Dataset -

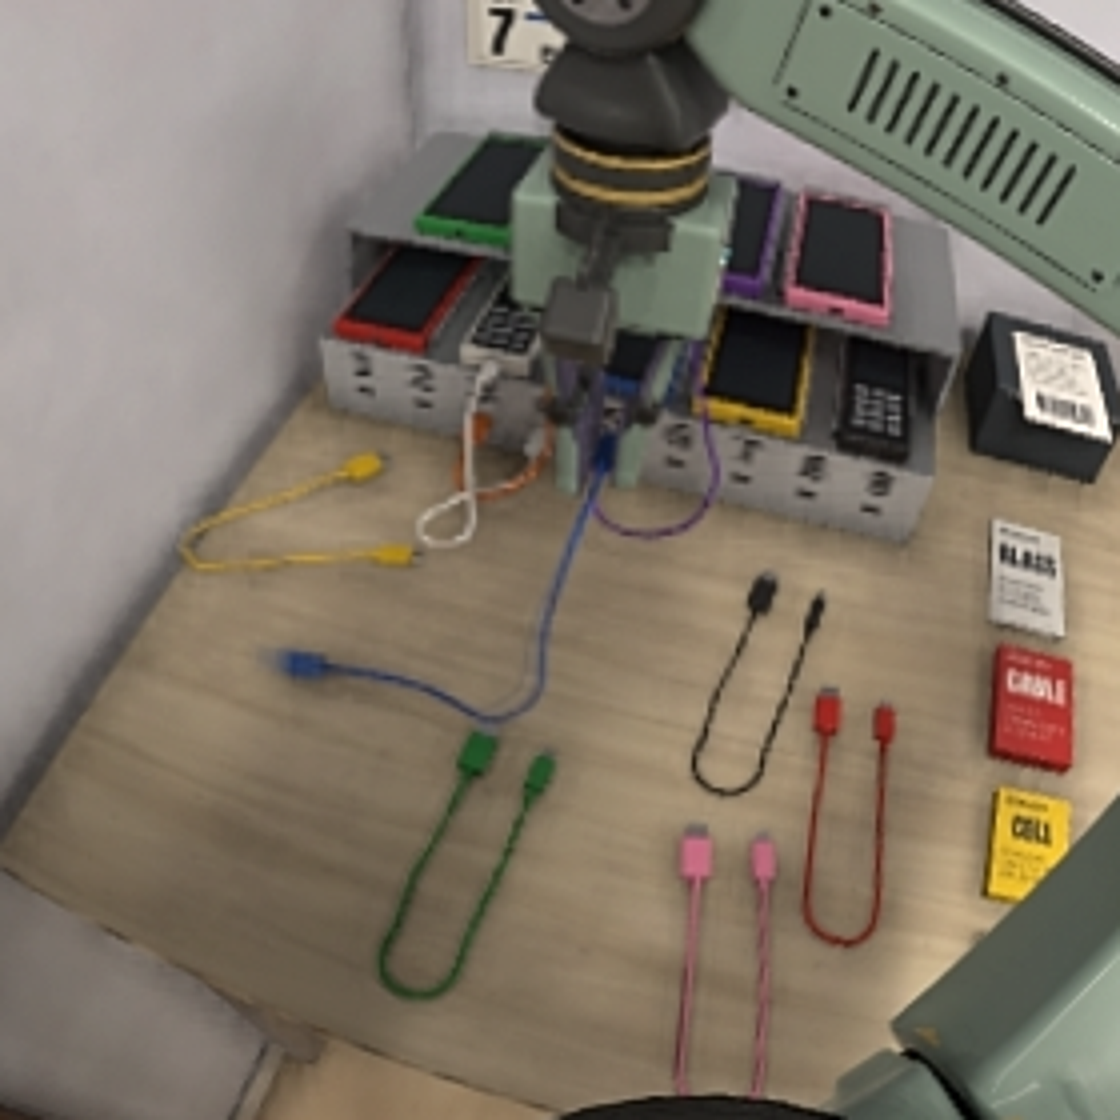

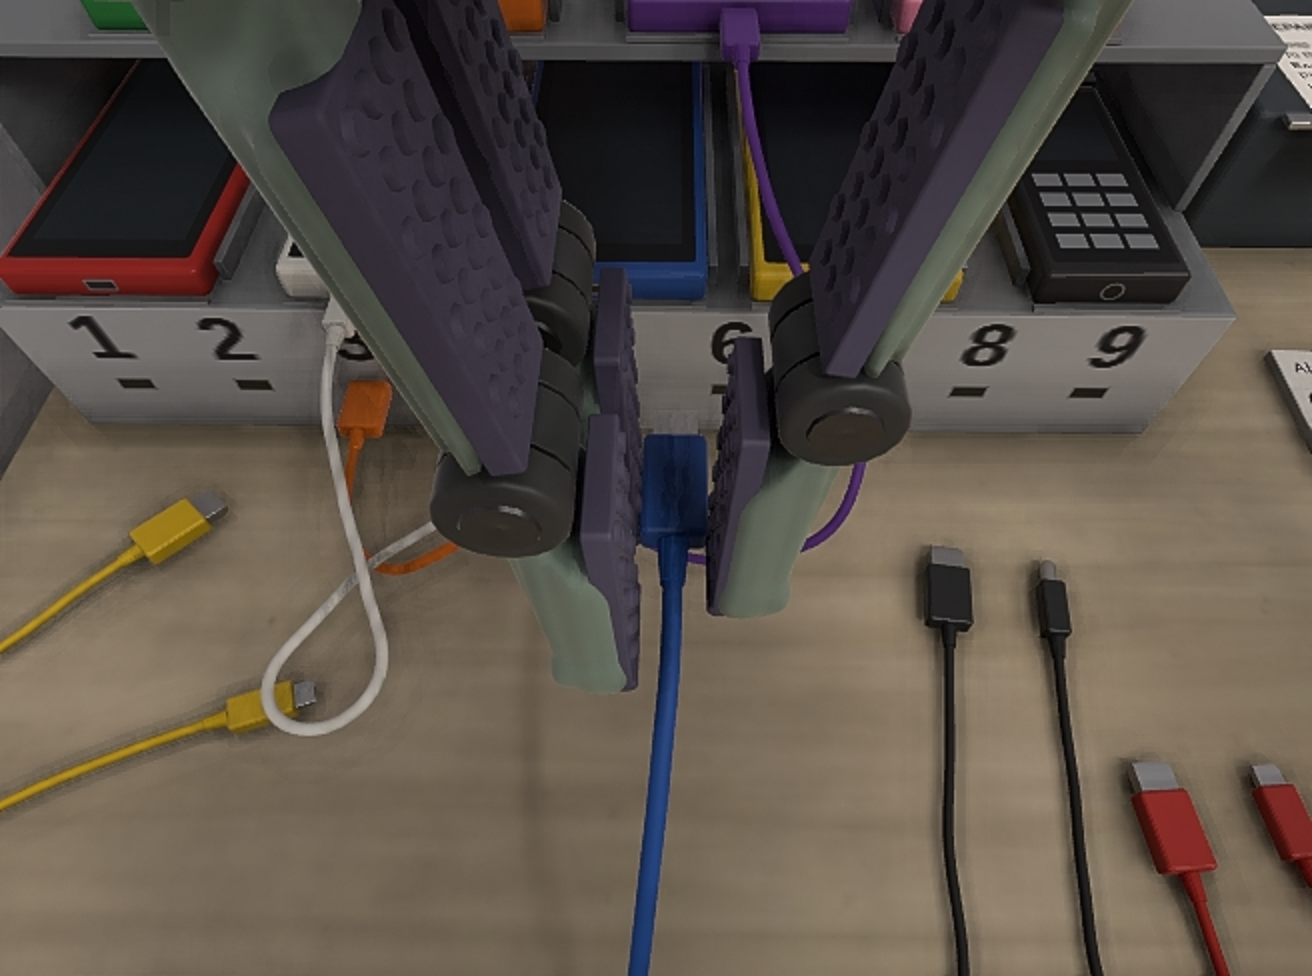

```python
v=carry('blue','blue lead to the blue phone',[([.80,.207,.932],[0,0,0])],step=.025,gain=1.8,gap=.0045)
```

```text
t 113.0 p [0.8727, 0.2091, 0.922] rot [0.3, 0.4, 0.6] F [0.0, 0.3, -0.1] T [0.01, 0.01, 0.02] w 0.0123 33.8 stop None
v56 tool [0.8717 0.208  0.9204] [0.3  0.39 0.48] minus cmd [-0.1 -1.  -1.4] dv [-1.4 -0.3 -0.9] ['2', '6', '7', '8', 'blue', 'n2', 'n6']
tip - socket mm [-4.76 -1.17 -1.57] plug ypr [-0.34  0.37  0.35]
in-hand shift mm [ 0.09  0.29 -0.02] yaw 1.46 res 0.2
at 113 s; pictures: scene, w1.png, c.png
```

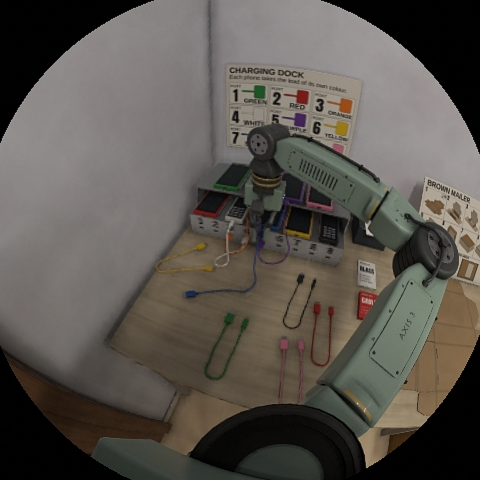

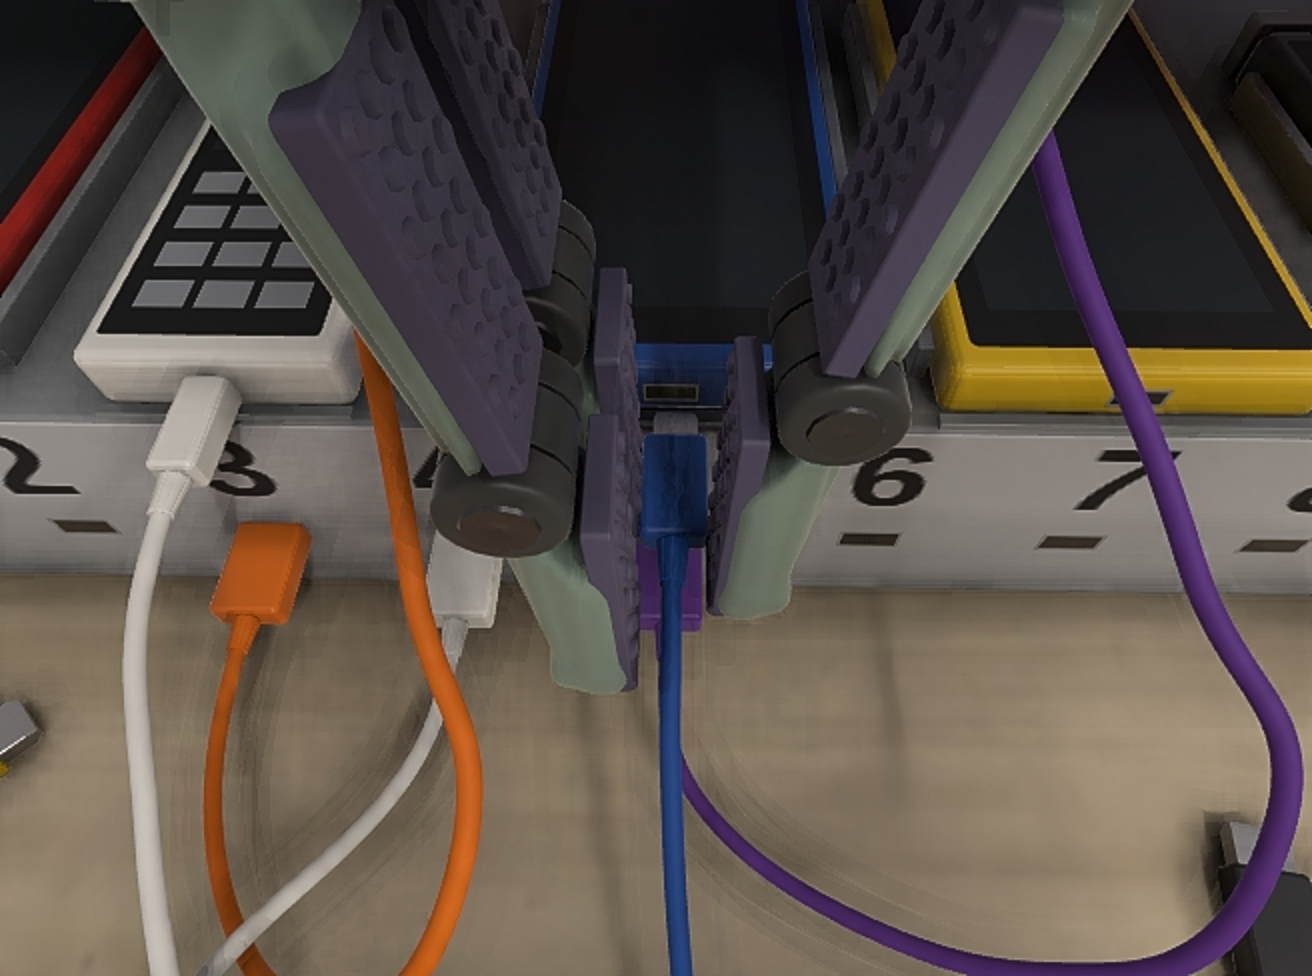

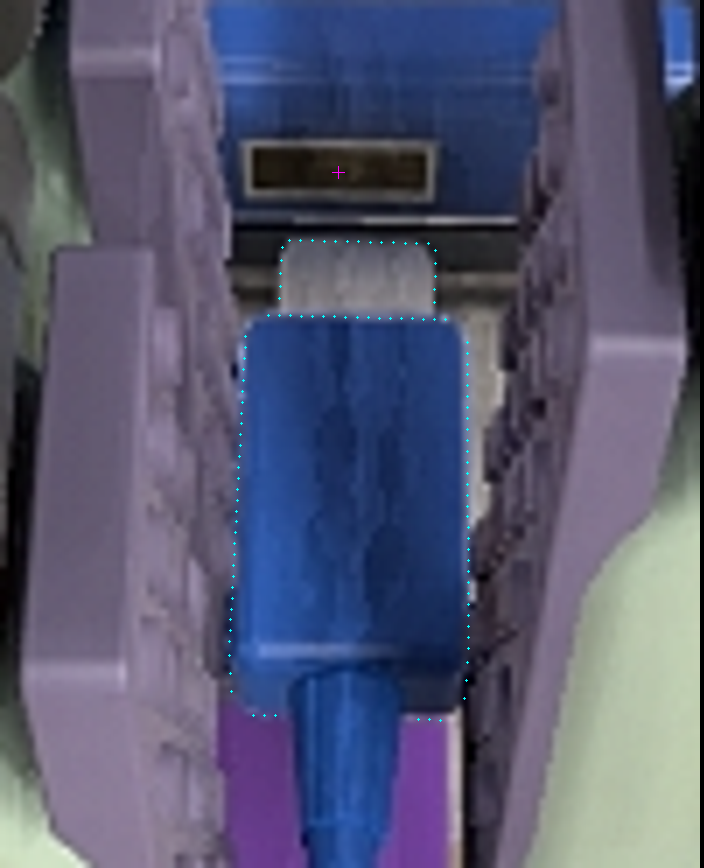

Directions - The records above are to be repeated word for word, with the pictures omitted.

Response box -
```python
v=carry('blue','blue lead to the blue phone',[([.80,.207,.932],[0,0,0])],step=.025,gain=1.8,gap=.0045)
```

```text
t 113.0 p [0.8727, 0.2091, 0.922] rot [0.3, 0.4, 0.6] F [0.0, 0.3, -0.1] T [0.01, 0.01, 0.02] w 0.0123 33.8 stop None
v56 tool [0.8717 0.208  0.9204] [0.3  0.39 0.48] minus cmd [-0.1 -1.  -1.4] dv [-1.4 -0.3 -0.9] ['2', '6', '7', '8', 'blue', 'n2', 'n6']
tip - socket mm [-4.76 -1.17 -1.57] plug ypr [-0.34  0.37  0.35]
in-hand shift mm [ 0.09  0.29 -0.02] yaw 1.46 res 0.2
at 113 s; pictures: scene, w1.png, c.png
```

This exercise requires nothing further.